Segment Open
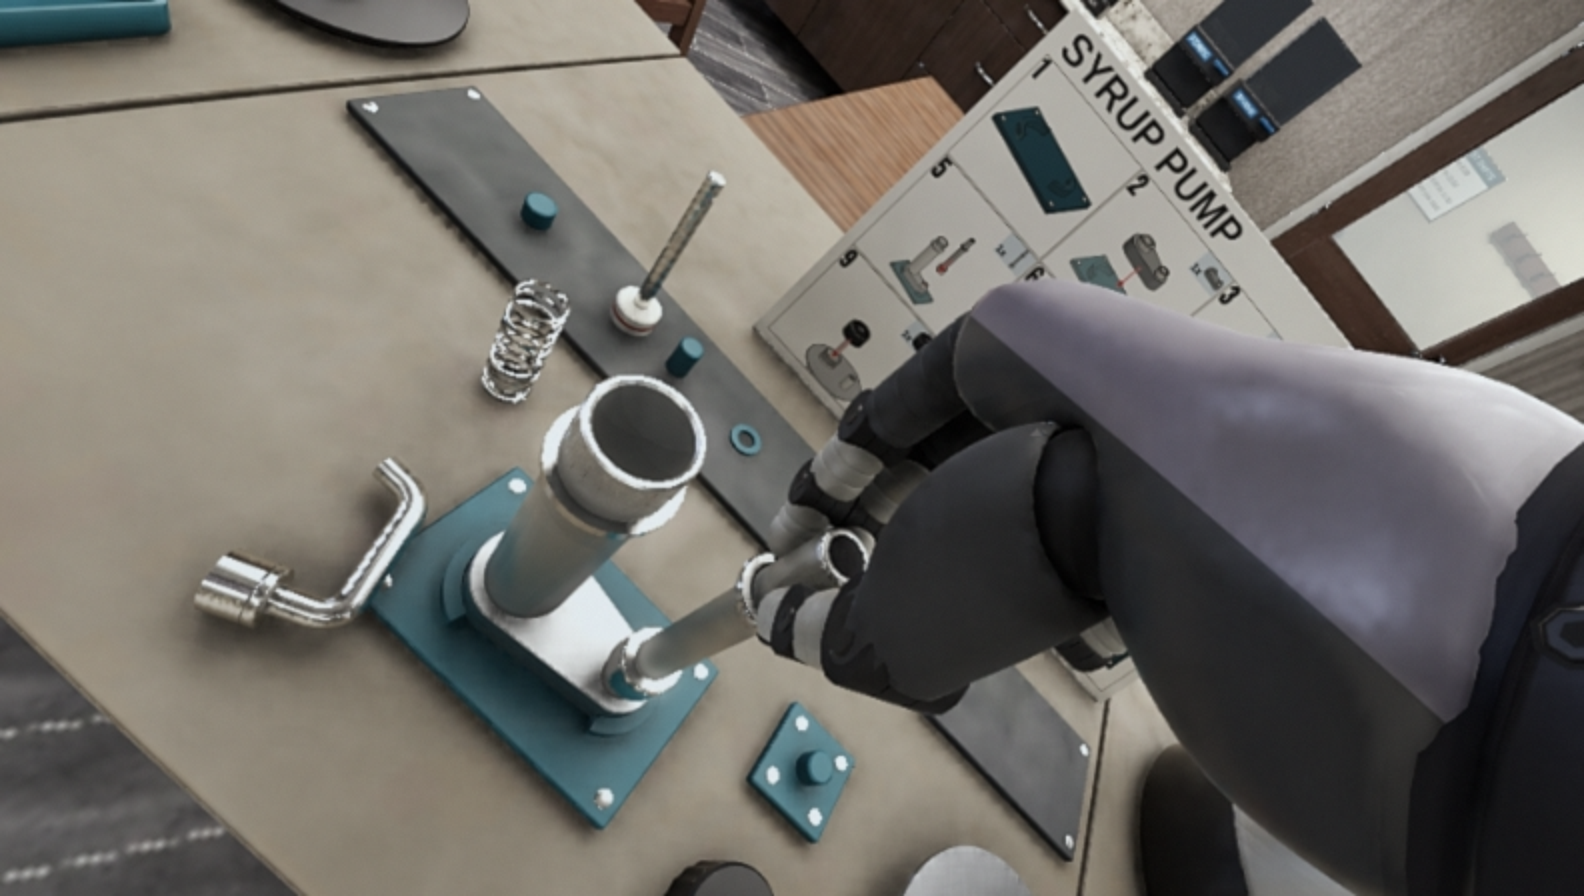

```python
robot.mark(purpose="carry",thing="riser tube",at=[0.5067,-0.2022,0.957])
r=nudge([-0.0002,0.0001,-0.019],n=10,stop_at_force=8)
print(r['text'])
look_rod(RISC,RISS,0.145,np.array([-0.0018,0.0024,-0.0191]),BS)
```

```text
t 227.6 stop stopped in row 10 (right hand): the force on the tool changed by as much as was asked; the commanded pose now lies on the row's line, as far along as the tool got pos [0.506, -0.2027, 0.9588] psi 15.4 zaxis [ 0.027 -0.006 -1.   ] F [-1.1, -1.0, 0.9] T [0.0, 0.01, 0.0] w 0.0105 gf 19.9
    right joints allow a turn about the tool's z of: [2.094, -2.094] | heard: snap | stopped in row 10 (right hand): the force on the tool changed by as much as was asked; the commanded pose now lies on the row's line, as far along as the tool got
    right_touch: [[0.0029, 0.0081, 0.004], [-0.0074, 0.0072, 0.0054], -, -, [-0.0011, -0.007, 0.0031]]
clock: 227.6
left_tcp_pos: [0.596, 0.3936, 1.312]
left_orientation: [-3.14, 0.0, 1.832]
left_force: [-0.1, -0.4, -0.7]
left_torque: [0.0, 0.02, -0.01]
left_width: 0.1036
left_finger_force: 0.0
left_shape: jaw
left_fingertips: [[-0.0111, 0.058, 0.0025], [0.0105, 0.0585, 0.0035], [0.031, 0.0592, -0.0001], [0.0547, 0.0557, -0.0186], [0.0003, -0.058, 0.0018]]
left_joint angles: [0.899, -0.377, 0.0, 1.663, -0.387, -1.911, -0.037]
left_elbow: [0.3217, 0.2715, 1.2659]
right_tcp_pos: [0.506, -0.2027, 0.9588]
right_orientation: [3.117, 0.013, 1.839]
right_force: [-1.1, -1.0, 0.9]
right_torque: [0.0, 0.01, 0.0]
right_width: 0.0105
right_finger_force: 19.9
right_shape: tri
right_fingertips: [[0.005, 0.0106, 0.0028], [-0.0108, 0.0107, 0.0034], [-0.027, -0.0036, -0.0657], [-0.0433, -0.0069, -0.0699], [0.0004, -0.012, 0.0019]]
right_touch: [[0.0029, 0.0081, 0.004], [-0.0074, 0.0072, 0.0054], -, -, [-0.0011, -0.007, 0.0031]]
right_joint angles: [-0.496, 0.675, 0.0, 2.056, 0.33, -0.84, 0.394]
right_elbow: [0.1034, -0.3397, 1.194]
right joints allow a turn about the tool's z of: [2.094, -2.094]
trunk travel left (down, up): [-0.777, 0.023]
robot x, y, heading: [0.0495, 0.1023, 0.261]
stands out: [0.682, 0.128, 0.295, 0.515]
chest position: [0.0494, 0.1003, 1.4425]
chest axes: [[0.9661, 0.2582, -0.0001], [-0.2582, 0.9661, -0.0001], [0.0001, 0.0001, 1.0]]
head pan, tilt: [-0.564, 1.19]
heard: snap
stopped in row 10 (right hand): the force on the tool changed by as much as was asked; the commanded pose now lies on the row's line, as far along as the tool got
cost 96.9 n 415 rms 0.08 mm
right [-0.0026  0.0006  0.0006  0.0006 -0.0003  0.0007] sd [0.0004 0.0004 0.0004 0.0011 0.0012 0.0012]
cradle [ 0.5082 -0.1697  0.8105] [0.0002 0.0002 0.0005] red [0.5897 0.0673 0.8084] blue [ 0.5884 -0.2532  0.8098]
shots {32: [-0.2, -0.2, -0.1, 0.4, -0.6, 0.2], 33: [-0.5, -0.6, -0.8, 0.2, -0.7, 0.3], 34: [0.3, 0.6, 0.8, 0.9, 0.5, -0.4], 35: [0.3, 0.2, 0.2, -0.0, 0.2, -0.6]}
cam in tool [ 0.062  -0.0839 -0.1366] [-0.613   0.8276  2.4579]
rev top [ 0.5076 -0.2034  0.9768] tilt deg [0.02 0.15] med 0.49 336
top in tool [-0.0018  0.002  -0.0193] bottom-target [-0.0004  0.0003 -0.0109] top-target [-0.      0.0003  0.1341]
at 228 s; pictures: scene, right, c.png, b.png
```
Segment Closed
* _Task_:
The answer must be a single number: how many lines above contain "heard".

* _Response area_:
2